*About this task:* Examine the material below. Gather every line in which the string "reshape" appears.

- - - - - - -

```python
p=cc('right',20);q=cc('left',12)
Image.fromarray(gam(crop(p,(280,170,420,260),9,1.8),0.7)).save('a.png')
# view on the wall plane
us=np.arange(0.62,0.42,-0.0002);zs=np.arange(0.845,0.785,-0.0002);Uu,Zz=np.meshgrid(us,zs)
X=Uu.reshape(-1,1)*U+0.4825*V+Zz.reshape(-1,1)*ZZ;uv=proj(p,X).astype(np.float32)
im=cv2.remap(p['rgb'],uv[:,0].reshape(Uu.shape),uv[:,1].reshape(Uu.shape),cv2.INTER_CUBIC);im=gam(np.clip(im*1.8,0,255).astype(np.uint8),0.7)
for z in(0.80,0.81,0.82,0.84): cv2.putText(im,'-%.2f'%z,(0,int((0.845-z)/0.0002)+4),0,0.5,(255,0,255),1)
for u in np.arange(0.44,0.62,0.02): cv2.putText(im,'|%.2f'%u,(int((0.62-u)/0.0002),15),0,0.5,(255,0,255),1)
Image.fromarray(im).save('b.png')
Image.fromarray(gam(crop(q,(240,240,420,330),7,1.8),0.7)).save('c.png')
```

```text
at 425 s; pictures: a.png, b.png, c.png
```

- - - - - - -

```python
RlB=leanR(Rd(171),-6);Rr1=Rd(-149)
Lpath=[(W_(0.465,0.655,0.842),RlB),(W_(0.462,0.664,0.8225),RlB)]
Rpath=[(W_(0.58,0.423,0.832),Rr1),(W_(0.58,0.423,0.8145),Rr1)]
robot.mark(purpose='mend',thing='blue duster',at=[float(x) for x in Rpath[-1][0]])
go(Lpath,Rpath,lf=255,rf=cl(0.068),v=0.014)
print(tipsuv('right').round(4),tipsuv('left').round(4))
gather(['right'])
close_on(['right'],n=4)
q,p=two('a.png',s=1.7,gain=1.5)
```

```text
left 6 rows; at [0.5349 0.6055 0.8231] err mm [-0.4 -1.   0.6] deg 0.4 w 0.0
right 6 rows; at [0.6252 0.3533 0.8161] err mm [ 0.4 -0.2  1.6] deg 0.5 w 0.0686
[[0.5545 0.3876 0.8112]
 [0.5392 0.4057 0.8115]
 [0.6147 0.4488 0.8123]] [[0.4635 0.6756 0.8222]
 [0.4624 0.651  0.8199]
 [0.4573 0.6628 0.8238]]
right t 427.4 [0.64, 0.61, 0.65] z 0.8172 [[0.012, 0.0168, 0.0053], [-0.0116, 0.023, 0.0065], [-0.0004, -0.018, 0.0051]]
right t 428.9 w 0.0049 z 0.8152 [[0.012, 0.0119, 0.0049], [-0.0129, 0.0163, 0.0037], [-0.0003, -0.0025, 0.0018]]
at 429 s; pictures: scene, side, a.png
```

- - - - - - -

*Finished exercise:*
X=Uu.reshape(-1,1)*U+0.4825*V+Zz.reshape(-1,1)*ZZ;uv=proj(p,X).astype(np.float32)
im=cv2.remap(p['rgb'],uv[:,0].reshape(Uu.shape),uv[:,1].reshape(Uu.shape),cv2.INTER_CUBIC);im=gam(np.clip(im*1.8,0,255).astype(np.uint8),0.7)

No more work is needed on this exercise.